No outro lado do mundo, o bur-go-güi é servido apenas em ocasiões especiais ou datas comemorativas. O motivo é o preço. “Quando os coreanos chegam aqui, ficam loucos. No Brasil, o bur-go-güi é barato”, diz Adriana No. No dia-a-dia brilham os ensopados. Fazem sucesso o de kim-tchi e o de-jan, caldo com legumes levemente picados. Outro campeão de pedidos, embora seja mais caro e sofisticado, é o re-mur-tigué, ensopado de bacalhau fresco com legumes, verduras e frutos do mar. Porém, em termos de exotismo, nada se compara ao prato de lulas vivas. O molusco vem acompanhado do ko-thujan, uma pasta de pimenta. Mas cuidado! Esta pode ser sua última refeição. “Muitos coreanos morreram engasgados com as ventosas dos tentáculos. Eles ficam se mexendo na garganta”, conta Adriana. Para encarar o prato só tomando um soju antes. O destilado, feito à base de batata-doce, é a cachaça coreana. A bebida consegue a façanha de ser mais suave do que o saquê.

Um dos poucos entendidos no assunto por aqui, o crítico Josimar Mello é fascinado pela forma e pelos ingredientes da culinária coreana. “ Fico impressionado com a maneira como eles utilizam as especiarias. Mas trata-se de uma culinária um tanto simples.
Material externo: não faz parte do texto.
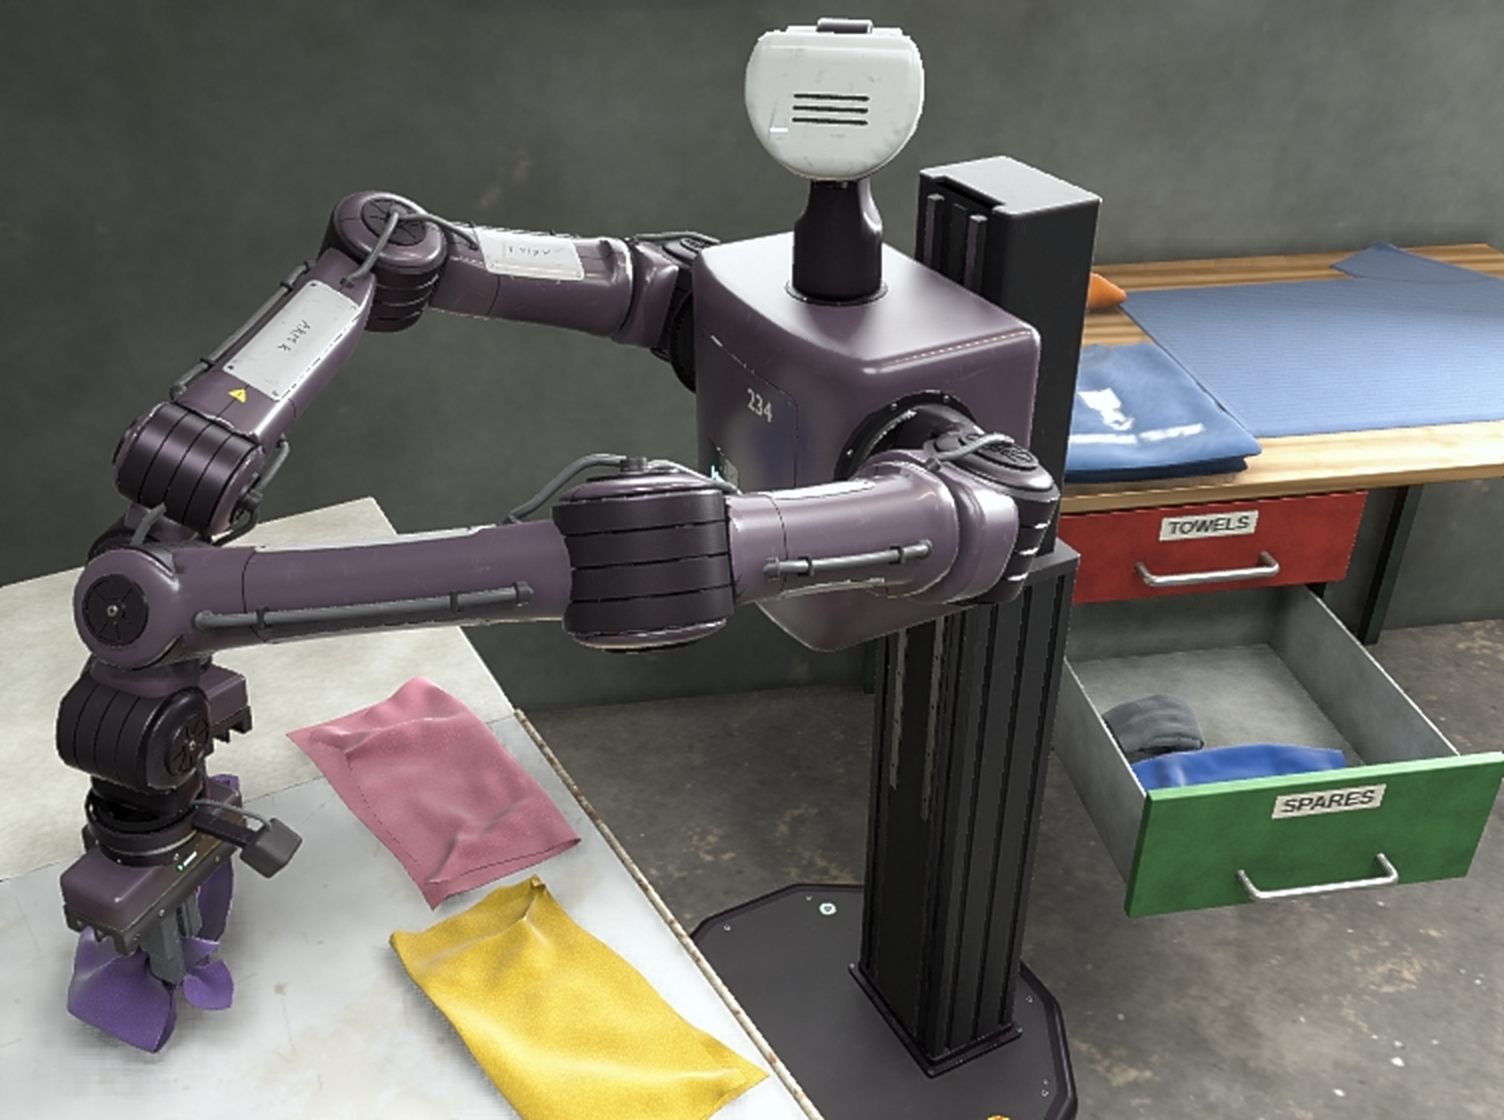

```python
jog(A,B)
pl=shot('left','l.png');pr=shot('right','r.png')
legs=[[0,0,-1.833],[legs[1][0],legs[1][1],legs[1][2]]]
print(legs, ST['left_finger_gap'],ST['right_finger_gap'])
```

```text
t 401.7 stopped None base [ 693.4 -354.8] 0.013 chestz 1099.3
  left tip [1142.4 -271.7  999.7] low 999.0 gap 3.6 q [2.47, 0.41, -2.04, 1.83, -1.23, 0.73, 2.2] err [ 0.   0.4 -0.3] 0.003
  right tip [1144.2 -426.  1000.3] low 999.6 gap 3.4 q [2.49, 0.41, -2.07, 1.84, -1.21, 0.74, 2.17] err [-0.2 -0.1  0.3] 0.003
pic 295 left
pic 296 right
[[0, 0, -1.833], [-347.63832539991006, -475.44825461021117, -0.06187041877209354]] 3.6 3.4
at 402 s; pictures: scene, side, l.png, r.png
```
Não tem, por exemplo, a sofisticação técnica dos chineses”, diz Mello, declarado apreciador do soju. Essa simplicidade pode agradar aos brasileiros que irão acompanhar a Seleção na Coréia. Afinal, é difícil quem não gosta de uma comidinha simples e bem temperada. Mas, se é assim, por que a gastronomia coreana ainda não atingiu no Brasil o status de outras culinárias asiáticas, como a chinesa e a japonesa? “Quando uma cozinha não se impõe pela excelência, caso da francesa, só mesmo uma comunidade forte e numerosa pode popularizá-la. Esse não me parece ser o caso dos coreanos”, justifica Mello. Tem certa razão. Hoje, cerca de 50 mil coreanos vivem no Brasil. A grande maioria é radicada em São Paulo. Muitos nem sequer falam o português. Pequena parte da comunidade, principalmente os mais velhos, ainda não perdeu o hábito de comer carne de cachorro. Talvez um deles tenha pedido o pobre Jimmy para o jantar.